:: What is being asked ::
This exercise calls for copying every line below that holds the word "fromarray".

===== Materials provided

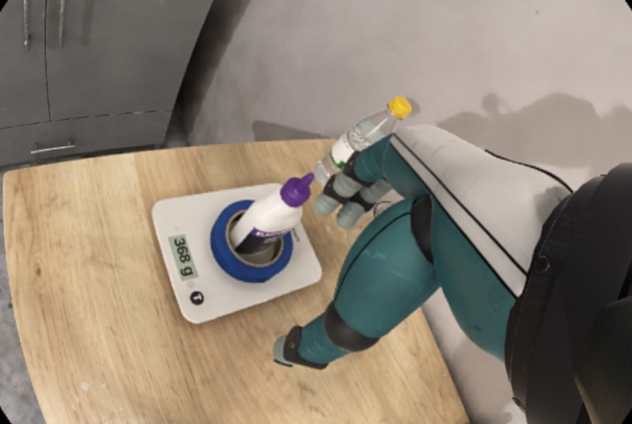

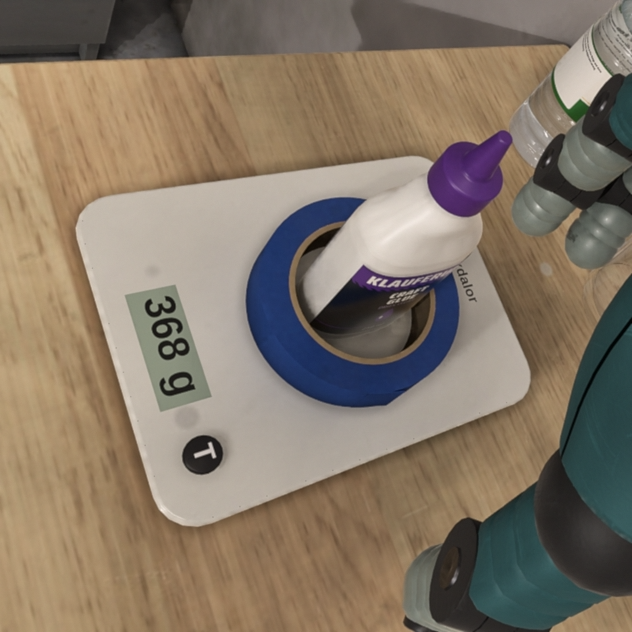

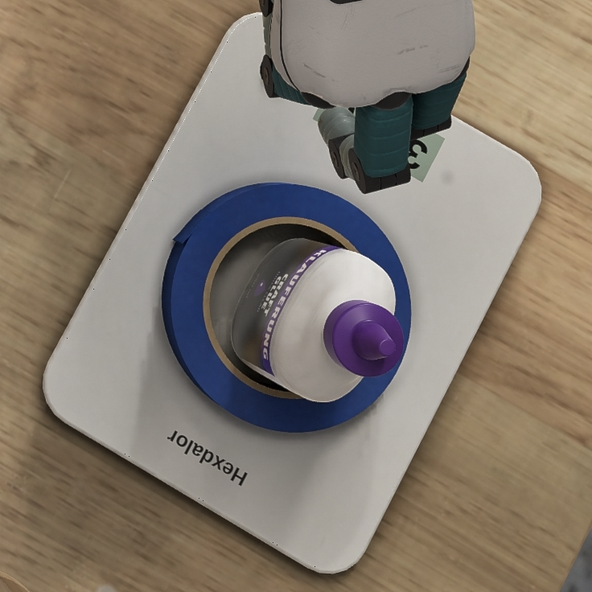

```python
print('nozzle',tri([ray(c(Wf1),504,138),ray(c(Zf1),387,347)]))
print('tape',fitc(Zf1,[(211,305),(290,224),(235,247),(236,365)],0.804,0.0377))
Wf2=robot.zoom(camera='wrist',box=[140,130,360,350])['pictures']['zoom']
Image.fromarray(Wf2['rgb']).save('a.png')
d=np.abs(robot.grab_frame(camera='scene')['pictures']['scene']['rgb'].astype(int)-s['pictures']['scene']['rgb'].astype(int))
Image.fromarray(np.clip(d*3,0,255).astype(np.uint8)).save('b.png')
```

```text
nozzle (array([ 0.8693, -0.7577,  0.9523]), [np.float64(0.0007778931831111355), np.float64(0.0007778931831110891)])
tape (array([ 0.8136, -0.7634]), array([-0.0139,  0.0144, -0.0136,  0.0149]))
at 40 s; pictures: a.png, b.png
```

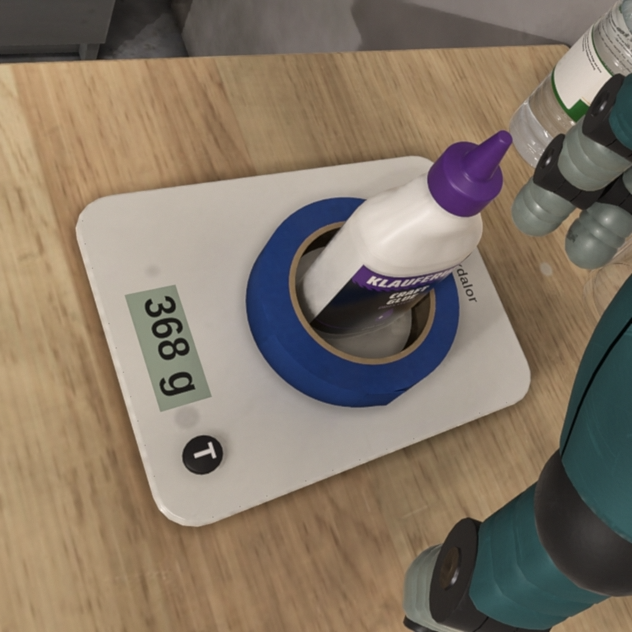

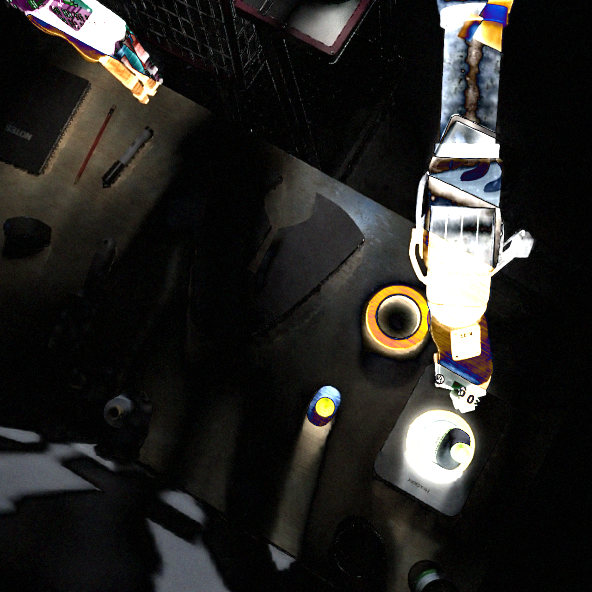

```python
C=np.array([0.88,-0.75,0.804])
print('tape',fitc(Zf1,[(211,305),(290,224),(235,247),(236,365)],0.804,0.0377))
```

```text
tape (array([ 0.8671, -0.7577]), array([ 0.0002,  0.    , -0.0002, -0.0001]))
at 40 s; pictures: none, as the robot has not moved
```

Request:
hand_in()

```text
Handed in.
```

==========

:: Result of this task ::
Image.fromarray(Wf2['rgb']).save('a.png')
Image.fromarray(np.clip(d*3,0,255).astype(np.uint8)).save('b.png')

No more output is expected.